秦懷道接著說:“沒想到,激怒他掙脫束縛,鬧出這么大亂子,我們想鎮壓他抓回去,可是……我們知錯了,請趙王責罰——”
唐葉聽明白了,這羅通竟然是大唐第一棍王,也是初唐第二猛人,羅士信的遺孤。但不知為何被囚禁在那叫做樊籠井的地方。而這三個夯貨因為不服氣,就想去見識見識,結果惹出大亂子。
尤其還被西府趙王碰上,而誰不知道,李玄霸此生最欣賞的對手就是羅士信。現在三個家伙知道怕了。
唐葉也忍不住為他們捏了一把汗,在他聽說中,趙王可不是什么好脾氣的,據說動怒如雷霆,萬一發火,一巴掌下去這三個全得趴下,弄不好十天半個月起不了床。
但出乎意料,李玄霸眼神依舊淡漠,并沒有特殊反應。
只是沉默了一會兒淡淡道:“想與強者比試,何錯之有。”
這一句話,頓時讓三個夯貨大大松了口氣,眼神中都是慶幸。
唐葉也暗中咋舌,這才像李玄霸說出的話。
“不過……”
這忽然一轉折,讓三個家伙馬上又緊張起來。
好在李玄霸只是說了句:“好苗子,困著不好,送去我府上。”
三個家伙這才如釋重負,而且眼神流露出震驚,李玄霸的意思或許是他要親自調教這個猛男啊。
但他們可不敢多問,當下抬起昏迷的羅通,一溜煙跑路。
程處默不是沒看到唐葉,但這種時候,他只想趕快解決眼前事,所以只遞出一個眼神,并沒打招呼。
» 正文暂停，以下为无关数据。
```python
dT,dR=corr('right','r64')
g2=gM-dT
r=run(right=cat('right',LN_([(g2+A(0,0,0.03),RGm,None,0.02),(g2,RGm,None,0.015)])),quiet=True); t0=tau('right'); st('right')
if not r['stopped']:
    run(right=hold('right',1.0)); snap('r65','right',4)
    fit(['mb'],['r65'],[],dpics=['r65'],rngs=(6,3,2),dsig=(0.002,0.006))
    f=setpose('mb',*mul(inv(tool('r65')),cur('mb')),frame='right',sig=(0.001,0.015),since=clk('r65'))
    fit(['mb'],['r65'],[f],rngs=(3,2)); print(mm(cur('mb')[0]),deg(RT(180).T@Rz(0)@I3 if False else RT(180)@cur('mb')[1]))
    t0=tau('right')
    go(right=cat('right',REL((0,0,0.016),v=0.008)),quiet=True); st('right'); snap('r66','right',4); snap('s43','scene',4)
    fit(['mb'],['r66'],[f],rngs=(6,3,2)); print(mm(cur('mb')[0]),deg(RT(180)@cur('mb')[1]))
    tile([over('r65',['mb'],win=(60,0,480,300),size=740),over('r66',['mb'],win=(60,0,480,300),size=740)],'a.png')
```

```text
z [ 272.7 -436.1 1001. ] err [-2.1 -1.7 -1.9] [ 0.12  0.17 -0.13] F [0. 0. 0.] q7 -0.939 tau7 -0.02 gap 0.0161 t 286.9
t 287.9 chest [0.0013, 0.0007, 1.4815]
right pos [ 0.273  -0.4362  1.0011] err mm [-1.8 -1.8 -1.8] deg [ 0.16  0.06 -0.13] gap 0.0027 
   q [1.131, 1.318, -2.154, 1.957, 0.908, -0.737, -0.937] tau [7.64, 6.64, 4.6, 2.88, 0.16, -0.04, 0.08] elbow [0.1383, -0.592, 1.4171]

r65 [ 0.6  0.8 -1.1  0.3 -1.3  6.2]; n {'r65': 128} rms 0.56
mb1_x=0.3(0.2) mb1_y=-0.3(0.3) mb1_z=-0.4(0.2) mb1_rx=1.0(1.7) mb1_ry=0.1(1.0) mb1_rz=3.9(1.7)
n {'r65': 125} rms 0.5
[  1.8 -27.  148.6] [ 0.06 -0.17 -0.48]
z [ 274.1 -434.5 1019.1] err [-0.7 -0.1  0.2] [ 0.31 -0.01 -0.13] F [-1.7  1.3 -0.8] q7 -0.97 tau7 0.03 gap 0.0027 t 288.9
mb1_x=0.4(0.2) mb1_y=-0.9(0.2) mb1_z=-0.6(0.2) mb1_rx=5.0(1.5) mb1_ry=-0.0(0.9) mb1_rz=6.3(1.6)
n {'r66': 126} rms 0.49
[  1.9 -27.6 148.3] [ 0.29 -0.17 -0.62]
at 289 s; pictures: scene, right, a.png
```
可這個眼神,不知怎么的就被李玄霸發現了,好像他后腦勺也長著眼睛。
慢慢轉回身,目光落在唐葉身上。
唐葉也終于和這位正面相對。
細看李玄霸,雖然面色蒼白,身體瘦削,五官卻非常俊逸,細長的雙目和李世基本同源,鼻梁挺直,眼窩幽深,嘴唇有些單薄,而那一頭略帶弧度的長發更讓他顯得有點出塵。
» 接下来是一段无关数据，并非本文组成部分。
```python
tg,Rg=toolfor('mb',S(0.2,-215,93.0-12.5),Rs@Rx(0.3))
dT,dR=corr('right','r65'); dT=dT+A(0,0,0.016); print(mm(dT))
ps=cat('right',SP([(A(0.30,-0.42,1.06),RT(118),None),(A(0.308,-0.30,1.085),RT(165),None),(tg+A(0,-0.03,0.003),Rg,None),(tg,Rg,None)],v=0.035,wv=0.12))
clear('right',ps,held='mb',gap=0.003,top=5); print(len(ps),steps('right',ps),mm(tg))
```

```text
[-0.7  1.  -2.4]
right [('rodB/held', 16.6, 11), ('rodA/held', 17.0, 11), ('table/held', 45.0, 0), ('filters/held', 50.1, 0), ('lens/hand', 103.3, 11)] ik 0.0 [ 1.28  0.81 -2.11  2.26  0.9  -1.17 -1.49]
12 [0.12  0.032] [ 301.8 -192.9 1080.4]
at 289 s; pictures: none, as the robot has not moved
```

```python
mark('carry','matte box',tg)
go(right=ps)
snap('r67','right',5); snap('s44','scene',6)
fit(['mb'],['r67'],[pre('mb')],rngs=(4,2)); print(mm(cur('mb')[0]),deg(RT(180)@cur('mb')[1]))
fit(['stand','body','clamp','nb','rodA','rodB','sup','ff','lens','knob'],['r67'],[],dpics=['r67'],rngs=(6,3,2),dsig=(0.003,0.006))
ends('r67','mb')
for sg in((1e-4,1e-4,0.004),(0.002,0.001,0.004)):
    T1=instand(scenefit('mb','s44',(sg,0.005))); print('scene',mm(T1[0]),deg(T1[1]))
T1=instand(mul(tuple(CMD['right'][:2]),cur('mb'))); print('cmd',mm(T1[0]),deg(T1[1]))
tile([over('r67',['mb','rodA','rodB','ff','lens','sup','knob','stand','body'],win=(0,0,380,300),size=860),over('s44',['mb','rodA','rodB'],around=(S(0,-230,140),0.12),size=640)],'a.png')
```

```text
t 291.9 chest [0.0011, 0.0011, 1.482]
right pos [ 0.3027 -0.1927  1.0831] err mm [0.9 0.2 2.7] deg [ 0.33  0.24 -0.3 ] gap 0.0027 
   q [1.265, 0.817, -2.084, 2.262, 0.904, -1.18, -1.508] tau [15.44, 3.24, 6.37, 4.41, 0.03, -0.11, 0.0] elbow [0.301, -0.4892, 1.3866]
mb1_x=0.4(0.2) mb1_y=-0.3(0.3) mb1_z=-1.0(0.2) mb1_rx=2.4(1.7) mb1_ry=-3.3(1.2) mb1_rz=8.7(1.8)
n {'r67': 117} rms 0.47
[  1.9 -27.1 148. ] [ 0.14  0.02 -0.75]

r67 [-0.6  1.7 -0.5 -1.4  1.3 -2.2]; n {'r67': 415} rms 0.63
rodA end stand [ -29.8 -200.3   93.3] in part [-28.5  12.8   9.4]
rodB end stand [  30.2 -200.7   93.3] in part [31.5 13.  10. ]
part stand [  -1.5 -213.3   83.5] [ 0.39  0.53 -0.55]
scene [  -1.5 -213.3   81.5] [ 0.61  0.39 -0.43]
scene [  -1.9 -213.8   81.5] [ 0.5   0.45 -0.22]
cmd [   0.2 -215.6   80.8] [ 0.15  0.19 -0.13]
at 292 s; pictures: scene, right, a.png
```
只是那目光顯得極淡漠,眼瞼低垂,仿佛對什么都提不起太大興趣。
“你,是誰。”
面對李玄霸的詢問,唐葉深吸口氣,認真道:“城西書畫鋪,刀筆齋,唐葉。”
李玄霸看看他,沒有再說什么,轉身就要離去。
唐葉卻有點鬼使神差,居然說了句:“能不能請閣下喝杯酒?”
李玄霸腳步微微一停,似乎思考了下,“此處人多。”
這就是沒有拒絕啊,唐葉心中一喜,忙道:“小可家中有極品太白醉,敢請移步?”
李玄霸抬頭看看西邊,舉步而去。
這就是同意了,唐葉趕忙當先引路。
一路上,什么話都沒有。
當來到刀筆齋的時候,正好看到克修斯準備去鐵匠鋪,抬頭看到李玄霸那一刻,頓時渾身肌肉都肉眼可見的繃緊,眼神死死盯著對方。
李玄霸只是看他一眼:“廢柴。”
說罷,便擦身而過。
好么,克修斯可是有望晉升黃金大騎士的強者,資質遠非常人可比,結果就得了一句廢柴。
當唐葉使個眼色讓他趕緊走的時候,赫然發現克修斯皮膚和皮下肌肉都在劇烈顫抖。
柜臺后的任老頭看著李玄霸瞳孔收縮成針眼,不等唐葉吩咐,便匆忙收拾賬本溜走。
只剩下個李娃有點懵懂,打量了一下眼前病懨懨的客人,眼神中卻仿佛掠過一道心疼的目光。